I think if we’re honest with ourselves, we all have parts of our life that we are not quite comfortable giving to Jesus.  Those parts probably change during our lives, but they’re there, nonetheless.  We all can say (I hope) at a surface level, “I want to go to heaven.”  But then that desire bumps into another desire, and we find out what we value more: heaven or the other thing.  Today’s Gospel is not so much about having money (though it can easily be an obstacle to our relationship with God).  It’s about whatever it is that we value more than our relationship with God and our goal of going to heaven.
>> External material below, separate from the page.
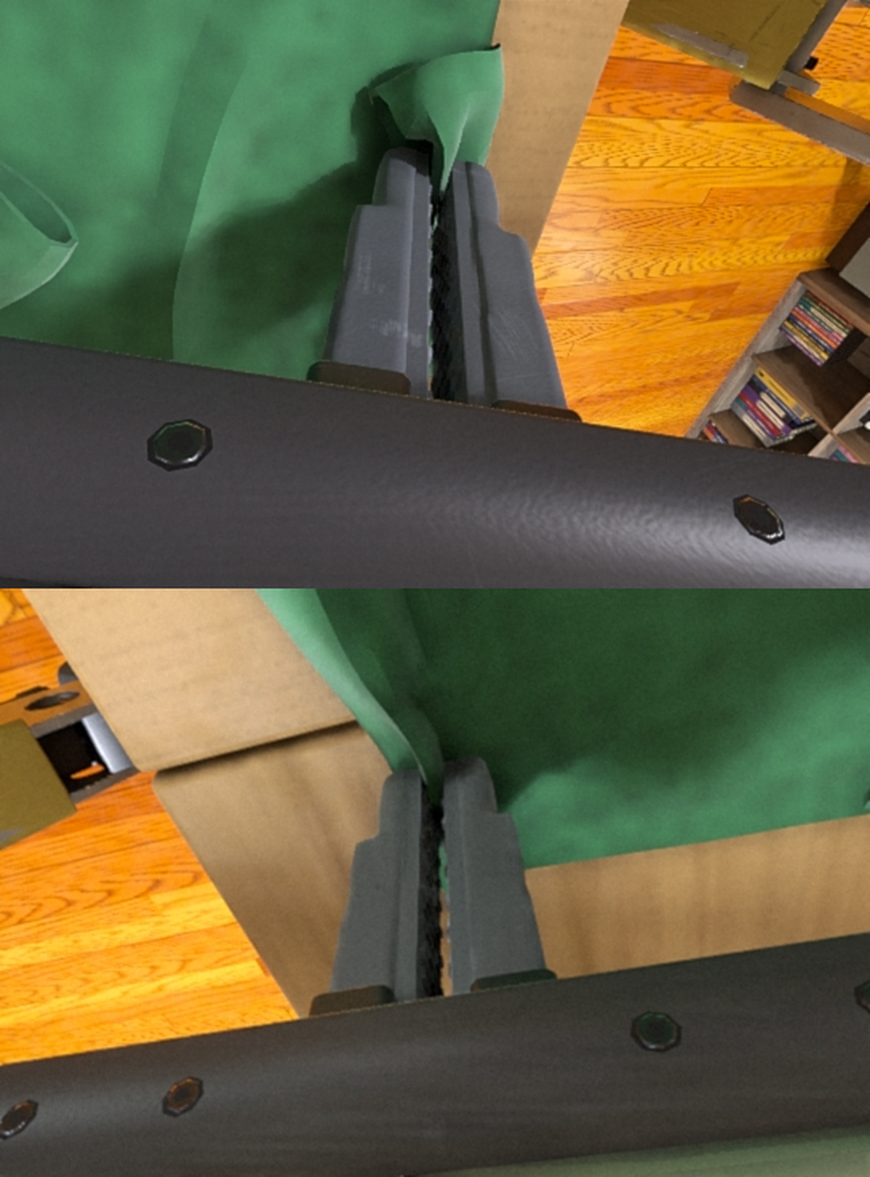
If you wonder if you have anything that you value more than heaven, then think about how you would feel if it God asked you to give it up in order to go to heaven.  Maybe it’s control (or what we consider control) of our life.  Some people, like me, like to have things planned out and have a particular direction.  If God asked me to give that up, that would be difficult for me.  God may not ask me to give control up, but if I’m not willing to give it up, then I’m not ready for heaven.  What if God asked you to give up your family?  It should make you sad (if losing your family makes you happy, we need to talk!).  But could you do that for God?  People do.  People who convert to Catholicism, especially in the Middle East, are sometimes disowned by family members.  What if God asked you to give up all your money?  Could you do that for God?  Could you do that to gain eternal life if Jesus asked you to, like he asked the man in today’s Gospel?  How about your political affiliation?  If God asked you to stop being a Democrat or Republican or Libertarian or whatever so that you could go to heaven, could you do that?  Sadly, too often I know people who are more committed to a political platform than to their faith.  Whatever it is, if we desire it more than we desire God, than we desire eternal union with Him in heaven, Jesus invites us to give it up to find true and eternal happiness.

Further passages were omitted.